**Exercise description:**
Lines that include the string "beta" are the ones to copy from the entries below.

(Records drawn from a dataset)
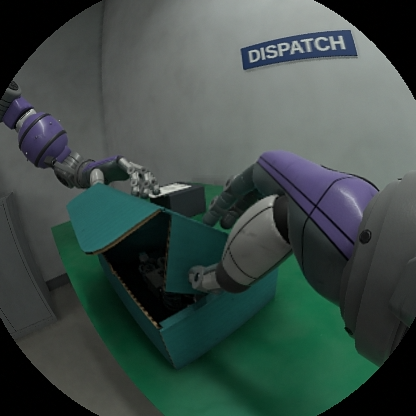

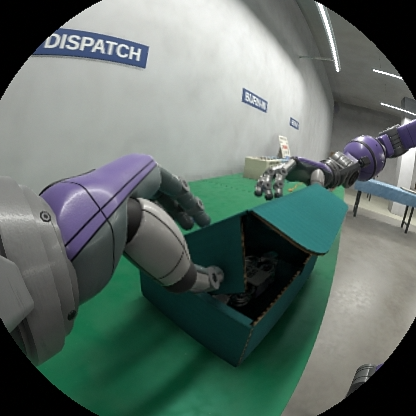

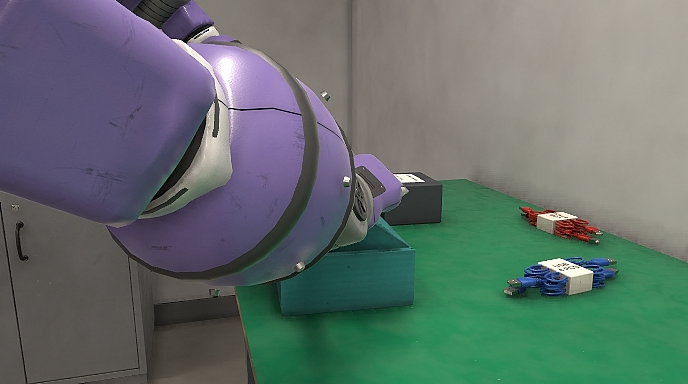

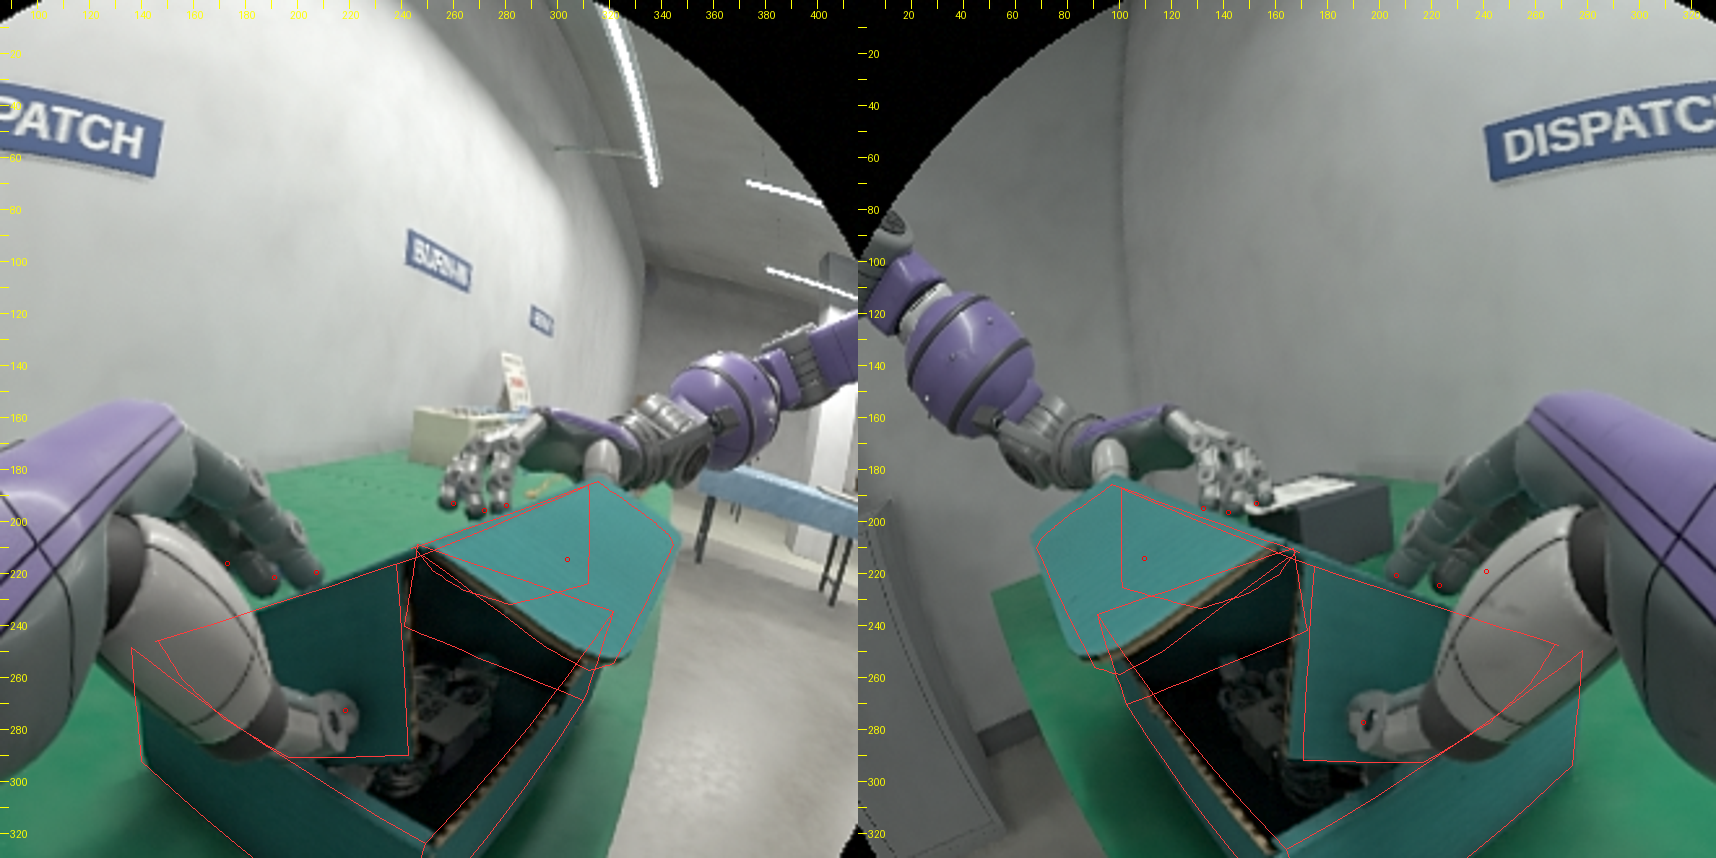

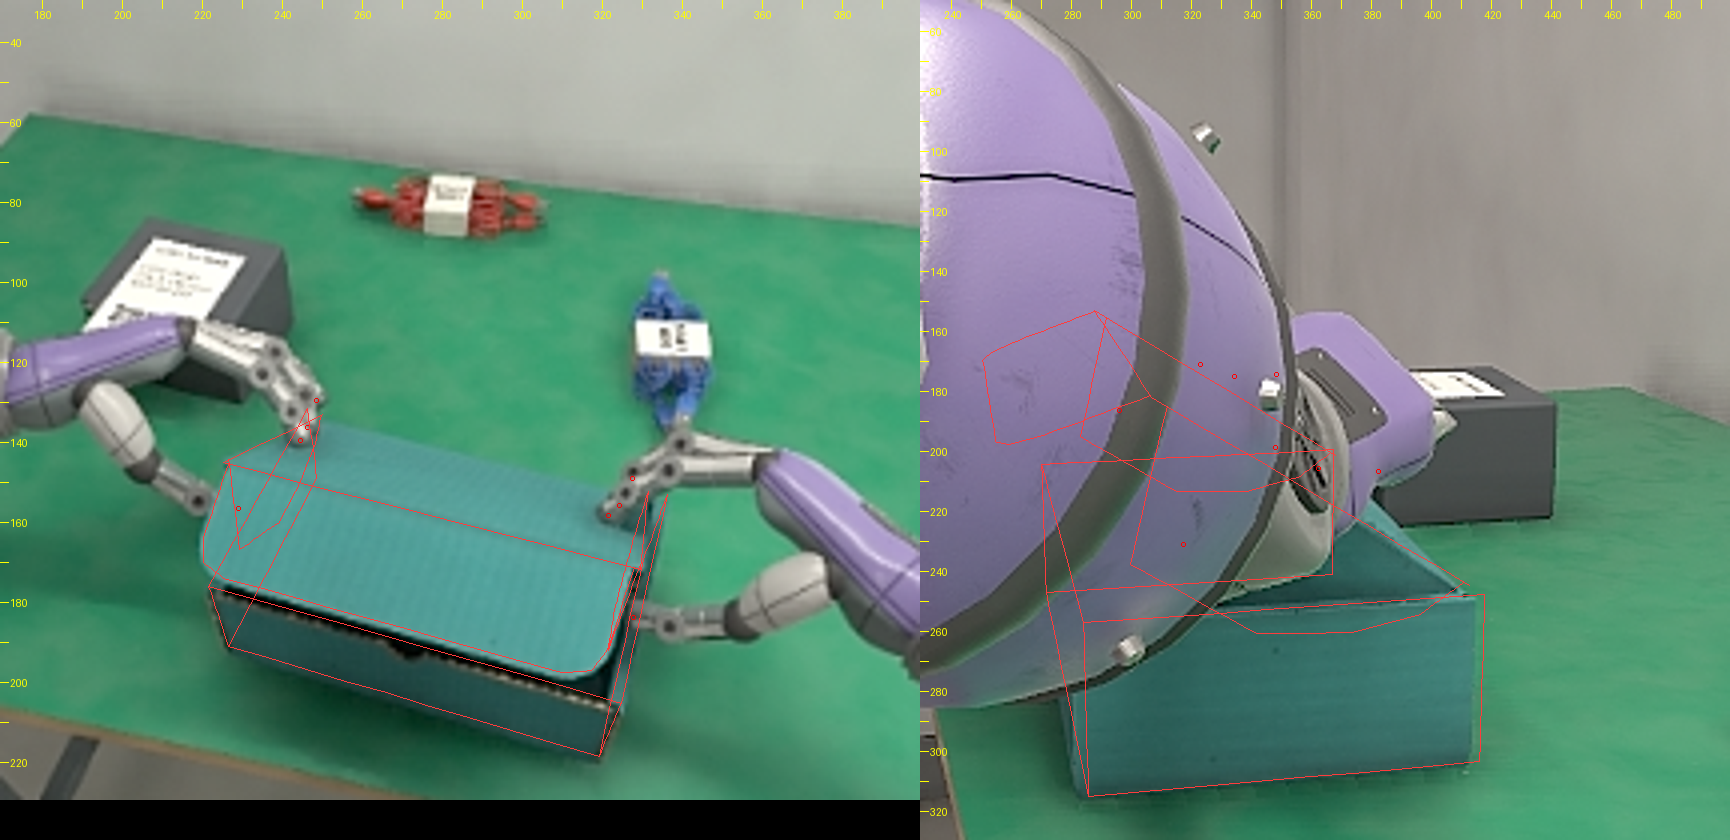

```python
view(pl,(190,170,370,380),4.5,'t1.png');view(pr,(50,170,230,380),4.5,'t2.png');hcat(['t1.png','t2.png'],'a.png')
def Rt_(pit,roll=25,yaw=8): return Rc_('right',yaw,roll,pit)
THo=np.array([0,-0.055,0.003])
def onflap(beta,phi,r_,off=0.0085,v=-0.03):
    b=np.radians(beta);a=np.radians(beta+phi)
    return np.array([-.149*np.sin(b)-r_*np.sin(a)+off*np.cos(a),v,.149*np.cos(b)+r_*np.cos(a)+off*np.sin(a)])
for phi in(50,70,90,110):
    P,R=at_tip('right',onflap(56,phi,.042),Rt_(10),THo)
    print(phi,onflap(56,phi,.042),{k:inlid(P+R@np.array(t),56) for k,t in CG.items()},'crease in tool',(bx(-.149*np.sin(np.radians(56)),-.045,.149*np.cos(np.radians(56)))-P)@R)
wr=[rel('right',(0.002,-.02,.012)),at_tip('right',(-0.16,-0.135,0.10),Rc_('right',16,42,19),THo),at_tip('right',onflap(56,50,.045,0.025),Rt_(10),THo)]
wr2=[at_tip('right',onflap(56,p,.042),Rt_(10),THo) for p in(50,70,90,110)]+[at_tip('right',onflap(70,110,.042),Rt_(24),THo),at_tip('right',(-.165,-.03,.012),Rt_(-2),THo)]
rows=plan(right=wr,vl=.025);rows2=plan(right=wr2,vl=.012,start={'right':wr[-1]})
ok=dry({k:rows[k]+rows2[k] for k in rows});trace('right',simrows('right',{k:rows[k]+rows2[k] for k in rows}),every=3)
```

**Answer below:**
def onflap(beta,phi,r_,off=0.0085,v=-0.03):
    b=np.radians(beta);a=np.radians(beta+phi)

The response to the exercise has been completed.